“It’s a great place just to wander,” says Merle Schotanus, Grantham town moderator and a former Forest Society trustee who spearheaded fundraising efforts to save the land.
Schotanus has wandered through here on foot and by snowmobile (a warming hut maintained by the Blue Mountain Snowdusters snowmobile club sits at the midway point of the approximately 1.5-mile trail). He has seen deer here, and grouse, listened to barred owls and admired dog-tooth violets and trillium.
From a Forest Society kiosk and parking area off Route10 on the south end of Grantham village, a bisect cuts across the heart of these 428 acres. The forested trail – segments of an old logging road that connect to an old Class VI road – rises to a head of land and plateaus before heading down the eastern slope to Route 114. A more extensive trail system is in the works.
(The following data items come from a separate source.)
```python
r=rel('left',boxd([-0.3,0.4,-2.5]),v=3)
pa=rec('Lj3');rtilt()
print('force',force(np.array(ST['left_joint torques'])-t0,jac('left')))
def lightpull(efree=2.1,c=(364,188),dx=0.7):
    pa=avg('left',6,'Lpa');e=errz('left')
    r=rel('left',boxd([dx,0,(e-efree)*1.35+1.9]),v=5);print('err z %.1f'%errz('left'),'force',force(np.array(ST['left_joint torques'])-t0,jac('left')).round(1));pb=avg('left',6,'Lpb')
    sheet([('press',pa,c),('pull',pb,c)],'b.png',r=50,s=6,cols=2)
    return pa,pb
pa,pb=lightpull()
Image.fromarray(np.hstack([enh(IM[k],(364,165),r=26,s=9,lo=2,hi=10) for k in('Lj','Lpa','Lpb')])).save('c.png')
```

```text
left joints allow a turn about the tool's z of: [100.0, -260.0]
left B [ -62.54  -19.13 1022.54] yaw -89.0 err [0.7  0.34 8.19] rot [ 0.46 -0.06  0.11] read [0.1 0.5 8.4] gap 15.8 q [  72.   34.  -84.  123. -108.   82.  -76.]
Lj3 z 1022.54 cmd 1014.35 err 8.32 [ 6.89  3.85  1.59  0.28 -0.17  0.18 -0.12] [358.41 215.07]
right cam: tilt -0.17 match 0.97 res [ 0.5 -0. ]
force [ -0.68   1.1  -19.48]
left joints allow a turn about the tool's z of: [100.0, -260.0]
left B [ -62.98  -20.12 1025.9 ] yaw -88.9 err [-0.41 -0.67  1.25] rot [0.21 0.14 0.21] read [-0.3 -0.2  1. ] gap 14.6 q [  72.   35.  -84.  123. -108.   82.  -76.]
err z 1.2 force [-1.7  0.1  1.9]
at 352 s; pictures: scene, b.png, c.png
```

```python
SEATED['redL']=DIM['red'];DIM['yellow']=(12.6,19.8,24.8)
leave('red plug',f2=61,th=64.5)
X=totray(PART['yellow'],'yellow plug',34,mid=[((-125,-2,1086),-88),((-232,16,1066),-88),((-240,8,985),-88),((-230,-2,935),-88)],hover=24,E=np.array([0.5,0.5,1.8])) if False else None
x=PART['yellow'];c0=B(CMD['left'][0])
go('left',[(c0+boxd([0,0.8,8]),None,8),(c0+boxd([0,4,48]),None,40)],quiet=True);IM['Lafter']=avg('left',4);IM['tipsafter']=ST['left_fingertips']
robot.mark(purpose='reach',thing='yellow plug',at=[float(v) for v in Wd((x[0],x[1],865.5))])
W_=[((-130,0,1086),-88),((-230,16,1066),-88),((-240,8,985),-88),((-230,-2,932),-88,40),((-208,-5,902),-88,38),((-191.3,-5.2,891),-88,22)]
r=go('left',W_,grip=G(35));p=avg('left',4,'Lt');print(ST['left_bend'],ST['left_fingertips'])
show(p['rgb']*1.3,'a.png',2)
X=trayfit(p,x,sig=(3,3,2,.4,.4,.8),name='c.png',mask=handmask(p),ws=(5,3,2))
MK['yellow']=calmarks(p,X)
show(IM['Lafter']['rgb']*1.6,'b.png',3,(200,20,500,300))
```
Siblings Mike Reney and Lena Cote turned down an offer from a developer in favor of selling this land to the Forest Society at a fraction of its appraised value. The tract’s name honors their parents.
The old Class VI road leads up Barton Hill to farmsteads long-since crumbled; squares on an old postal map record that the families of G.B. Barton and N. Clough once lived here. Now just cellar holes remain.
Twin stone walls ascend the hill, marking the bounds of the old roadway.
Schotanus wandered this land once with a native to Grantham, a man who knew what it was to construct these miles of walls. He laughs, remembering the old man’s words:
“Men didn’t build those stone walls. Rum and oxen built those stone walls.”